Dunsaller is a Grade II* listed building in the Mid Devon local planning authority area, England. First listed on 28 August 1987. A Medieval House. 2 related planning applications.
Dunsaller
- WRENN ID
- odd-cornice-peregrine
- Grade
- II*
- Local Planning Authority
- Mid Devon
- Country
- England
- Date first listed
- 28 August 1987
- Type
- House
- Source
- Historic England listing
Description
Dunsaller is a large house of early 16th-century origins, substantially remodelled and extended in the 17th century with an early 20th-century rear addition. The building is whitewashed and rendered rubble stone with a thatched roof, gabled at the left end and hipped at the right end. A wing is hipped to the front and gabled to the rear. Chimneys include a projecting local stone stack at the right end with a stone shaft and moulded cornice, a left end stack, an axial stack to the right of the entrance, and a rear lateral stack.
The house is arranged on a T-plan with the main range running roughly east-west and a north-south crosswing at the eastern end. This represents a complex evolution from medieval times. The main range comprises three rooms with a through passage, two rooms to the left and one to the right of the passage. The core is a medieval open hall house, apparently with two open hearths, an unusual feature that makes it difficult to establish the original lower end. Smoke-blackened roof timbers extending over the room to the left of the passage suggest this may have been the higher end of the medieval house. The medieval roof also extended over the room to the right, now heated by an axial stack that truncates the sooted timbers. The house was presumably floored in the early 17th century when stacks were added. Later in the 17th century, a north-south two-room crosswing was likely added at the eastern end as a parlour wing. The two-storey porch to the through passage is also a 17th-century addition. In the early 20th century, a brick rear addition brought the rear of the main range flush with the rear end wall of the wing, and contains the present main stair.
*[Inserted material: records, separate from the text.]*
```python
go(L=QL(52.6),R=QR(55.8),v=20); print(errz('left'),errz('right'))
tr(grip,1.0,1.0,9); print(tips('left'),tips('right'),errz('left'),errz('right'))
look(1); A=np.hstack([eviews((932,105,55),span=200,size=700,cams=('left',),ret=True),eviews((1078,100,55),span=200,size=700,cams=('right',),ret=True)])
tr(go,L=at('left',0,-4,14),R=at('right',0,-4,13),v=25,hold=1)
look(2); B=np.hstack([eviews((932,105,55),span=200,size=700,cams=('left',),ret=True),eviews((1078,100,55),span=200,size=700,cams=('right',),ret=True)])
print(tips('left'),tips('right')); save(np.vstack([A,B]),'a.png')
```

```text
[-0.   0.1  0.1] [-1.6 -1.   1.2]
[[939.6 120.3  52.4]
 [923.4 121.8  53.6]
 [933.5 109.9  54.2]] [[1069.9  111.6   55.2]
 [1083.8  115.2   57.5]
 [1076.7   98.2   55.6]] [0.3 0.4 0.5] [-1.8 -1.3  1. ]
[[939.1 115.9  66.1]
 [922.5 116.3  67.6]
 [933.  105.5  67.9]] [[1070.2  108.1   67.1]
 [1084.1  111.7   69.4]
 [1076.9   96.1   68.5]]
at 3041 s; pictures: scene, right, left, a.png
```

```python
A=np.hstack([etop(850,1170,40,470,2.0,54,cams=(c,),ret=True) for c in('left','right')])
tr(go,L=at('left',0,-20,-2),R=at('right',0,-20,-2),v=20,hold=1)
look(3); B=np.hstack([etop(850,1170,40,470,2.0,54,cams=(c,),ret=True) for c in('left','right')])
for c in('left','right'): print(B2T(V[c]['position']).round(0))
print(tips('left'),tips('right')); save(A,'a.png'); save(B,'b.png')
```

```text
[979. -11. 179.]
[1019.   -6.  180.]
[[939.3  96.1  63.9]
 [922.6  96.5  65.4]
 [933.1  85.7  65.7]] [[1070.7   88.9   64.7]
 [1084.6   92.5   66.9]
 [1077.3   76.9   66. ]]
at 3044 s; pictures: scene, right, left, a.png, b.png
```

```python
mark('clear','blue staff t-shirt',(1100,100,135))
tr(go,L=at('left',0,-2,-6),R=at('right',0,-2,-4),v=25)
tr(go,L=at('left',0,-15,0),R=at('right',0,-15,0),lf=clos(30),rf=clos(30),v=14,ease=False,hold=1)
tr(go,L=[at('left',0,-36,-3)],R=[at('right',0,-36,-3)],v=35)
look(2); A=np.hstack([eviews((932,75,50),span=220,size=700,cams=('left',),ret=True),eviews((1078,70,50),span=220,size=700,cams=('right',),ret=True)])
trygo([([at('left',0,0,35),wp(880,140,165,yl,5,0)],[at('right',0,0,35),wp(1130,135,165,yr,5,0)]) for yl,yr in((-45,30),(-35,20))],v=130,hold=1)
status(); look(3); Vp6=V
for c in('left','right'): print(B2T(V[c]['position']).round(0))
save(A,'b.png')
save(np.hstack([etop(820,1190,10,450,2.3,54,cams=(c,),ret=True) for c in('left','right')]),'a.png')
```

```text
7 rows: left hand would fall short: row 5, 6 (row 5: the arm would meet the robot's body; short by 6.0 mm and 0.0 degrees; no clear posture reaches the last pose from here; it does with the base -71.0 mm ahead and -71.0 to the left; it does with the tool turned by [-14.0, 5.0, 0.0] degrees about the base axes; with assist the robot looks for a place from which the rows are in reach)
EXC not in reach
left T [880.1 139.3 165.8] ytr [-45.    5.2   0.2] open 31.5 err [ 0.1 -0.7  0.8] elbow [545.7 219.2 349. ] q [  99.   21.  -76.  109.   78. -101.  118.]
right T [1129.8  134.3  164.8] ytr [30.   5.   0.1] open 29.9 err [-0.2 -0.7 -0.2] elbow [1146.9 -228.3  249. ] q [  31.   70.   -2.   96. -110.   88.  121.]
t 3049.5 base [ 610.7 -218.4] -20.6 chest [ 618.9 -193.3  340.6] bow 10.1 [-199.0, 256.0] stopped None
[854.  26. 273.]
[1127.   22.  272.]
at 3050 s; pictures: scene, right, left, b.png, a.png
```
Externally, the building displays two storeys with an asymmetrical front elevation of four windows and two windows in the crosswing, with a gabled two-storey porch to the through passage. The outer porch door has a richly moulded wooden frame with a double ovolo on the inside and a single ovolo on the exterior. The inner doorway has an ovolo-moulded frame with urn stops and a timber door with studs. A two-light casement in the porch gable has square leaded panes. The windows in the front of the wing are 20th-century with metal frames and square leaded panes. Other windows are of various designs and sizes, including several probably 18th-century three-light casements with square leaded panes, a probably 18th-century sliding sash on the first floor to the right of the porch, and timber sashes and casements with glazing bars. The east elevation has several sliding sashes. The left return of the main range has a moulded thatched bread oven.
Inside, the room to the right of the passage is paved with 18th-century black and white stone slabs and has a partly blocked massive 17th-century fireplace with a chamfered 17th-century lintel and local volcanic stone jambs with pyramid stops. The rear of the stack, backing on to the passage, is fine ashlar masonry of local volcanic trap. The room to the left of the passage, heated from a lateral stack, has a small probably rebuilt fireplace with stone jambs and a timber lintel. A chamfered axial beam with run-out stops rests on a shoulder-headed post against the plank and muntin passage screen, which has chamfered muntins and a shoulder-headed doorway into the passage. The left hand room of the range has a plastered-over cross beam and a large 17th-century kitchen fireplace of volcanic stone with a bread oven and chamfered lintel with scroll stops. The east crosswing has been repartitioned; the southern room has a fine fireplace with moulded volcanic stone jambs with cushion stops and an ovolo-moulded oak lintel.
The roof is smoke-blackened side-pegged jointed cruck construction with a butt-ridge, two tiers of purlins, and some sooted thatch. A large-framed partition above the passage/service screen is smoke-blackened on both sides, indicating two open hearths. The roof over the present hall is of x-apex pegged construction and may be an 18th-century replacement with a higher roofline than its medieval predecessor. The eastern wing has pegged collar-rafter roof trusses with two sets of threaded purlins and a diagonally-set ridge. The principals rest awkwardly on very short jointed cruck posts which may be re-used.
Dunsaller is documented in 1238 as Dunneshalre. It is a substantial evolved house of late medieval origins.